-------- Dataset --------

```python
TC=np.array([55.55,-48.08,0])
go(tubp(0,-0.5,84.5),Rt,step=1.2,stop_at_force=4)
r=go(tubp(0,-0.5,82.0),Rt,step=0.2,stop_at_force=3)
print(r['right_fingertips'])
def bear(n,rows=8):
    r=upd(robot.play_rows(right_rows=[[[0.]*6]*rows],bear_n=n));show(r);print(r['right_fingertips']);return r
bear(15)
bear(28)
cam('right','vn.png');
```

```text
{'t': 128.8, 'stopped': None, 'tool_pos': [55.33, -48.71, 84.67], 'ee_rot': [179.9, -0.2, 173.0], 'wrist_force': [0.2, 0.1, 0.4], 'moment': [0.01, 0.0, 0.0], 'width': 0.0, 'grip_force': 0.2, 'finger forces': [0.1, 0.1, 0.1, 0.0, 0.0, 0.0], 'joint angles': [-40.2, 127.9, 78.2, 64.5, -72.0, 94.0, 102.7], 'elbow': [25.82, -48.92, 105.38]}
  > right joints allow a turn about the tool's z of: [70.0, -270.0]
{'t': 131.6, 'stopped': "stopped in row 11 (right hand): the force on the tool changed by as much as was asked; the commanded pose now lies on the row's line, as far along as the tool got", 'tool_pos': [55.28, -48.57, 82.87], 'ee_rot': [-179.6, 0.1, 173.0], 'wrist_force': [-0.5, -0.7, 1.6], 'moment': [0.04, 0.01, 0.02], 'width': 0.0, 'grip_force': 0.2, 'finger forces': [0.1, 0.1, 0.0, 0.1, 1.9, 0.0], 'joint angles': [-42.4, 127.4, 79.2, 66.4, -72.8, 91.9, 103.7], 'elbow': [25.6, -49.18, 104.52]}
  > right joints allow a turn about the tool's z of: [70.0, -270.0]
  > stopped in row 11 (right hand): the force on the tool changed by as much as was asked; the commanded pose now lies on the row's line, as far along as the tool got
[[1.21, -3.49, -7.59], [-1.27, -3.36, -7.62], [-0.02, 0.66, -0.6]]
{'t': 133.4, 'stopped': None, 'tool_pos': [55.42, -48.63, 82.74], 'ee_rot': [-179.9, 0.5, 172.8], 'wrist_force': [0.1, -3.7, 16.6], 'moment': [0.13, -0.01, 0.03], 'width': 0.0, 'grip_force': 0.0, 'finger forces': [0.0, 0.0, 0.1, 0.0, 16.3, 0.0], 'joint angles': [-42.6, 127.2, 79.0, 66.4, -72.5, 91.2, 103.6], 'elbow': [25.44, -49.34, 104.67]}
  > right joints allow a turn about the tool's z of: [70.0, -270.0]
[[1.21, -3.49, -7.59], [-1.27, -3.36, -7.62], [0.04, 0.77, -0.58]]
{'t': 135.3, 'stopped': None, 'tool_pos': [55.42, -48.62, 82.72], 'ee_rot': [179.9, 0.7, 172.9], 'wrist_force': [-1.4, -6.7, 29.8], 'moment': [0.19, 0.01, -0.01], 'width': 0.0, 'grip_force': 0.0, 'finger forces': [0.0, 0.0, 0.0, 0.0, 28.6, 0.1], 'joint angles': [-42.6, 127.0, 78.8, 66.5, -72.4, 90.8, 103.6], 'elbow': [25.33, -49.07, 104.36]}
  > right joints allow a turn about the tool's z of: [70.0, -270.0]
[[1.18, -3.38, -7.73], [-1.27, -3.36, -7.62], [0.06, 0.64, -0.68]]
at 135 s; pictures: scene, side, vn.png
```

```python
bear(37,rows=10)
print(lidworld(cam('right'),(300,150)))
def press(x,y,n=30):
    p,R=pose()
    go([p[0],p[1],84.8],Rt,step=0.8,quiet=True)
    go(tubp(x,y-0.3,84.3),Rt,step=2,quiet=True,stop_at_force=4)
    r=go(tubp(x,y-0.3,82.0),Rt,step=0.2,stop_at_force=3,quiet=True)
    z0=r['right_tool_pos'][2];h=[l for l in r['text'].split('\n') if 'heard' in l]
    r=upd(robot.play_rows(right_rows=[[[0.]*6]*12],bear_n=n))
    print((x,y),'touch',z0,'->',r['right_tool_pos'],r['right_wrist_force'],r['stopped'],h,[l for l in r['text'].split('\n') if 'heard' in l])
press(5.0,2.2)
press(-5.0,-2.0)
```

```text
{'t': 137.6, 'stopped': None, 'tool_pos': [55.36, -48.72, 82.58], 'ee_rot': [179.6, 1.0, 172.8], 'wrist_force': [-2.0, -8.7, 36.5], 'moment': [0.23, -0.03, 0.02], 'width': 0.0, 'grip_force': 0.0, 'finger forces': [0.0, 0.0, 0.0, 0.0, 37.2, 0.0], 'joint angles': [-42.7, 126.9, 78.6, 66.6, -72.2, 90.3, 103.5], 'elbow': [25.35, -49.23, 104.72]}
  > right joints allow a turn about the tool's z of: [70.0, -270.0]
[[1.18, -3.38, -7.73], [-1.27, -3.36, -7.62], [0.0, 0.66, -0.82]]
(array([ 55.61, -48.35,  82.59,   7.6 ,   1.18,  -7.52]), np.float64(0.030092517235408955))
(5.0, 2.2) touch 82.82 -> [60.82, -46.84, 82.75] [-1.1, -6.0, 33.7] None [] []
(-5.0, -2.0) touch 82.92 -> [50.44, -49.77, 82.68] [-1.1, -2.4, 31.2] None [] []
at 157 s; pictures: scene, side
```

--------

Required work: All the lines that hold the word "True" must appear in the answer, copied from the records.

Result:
    go([p[0],p[1],84.8],Rt,step=0.8,quiet=True)
    go(tubp(x,y-0.3,84.3),Rt,step=2,quiet=True,stop_at_force=4)
    r=go(tubp(x,y-0.3,82.0),Rt,step=0.2,stop_at_force=3,quiet=True)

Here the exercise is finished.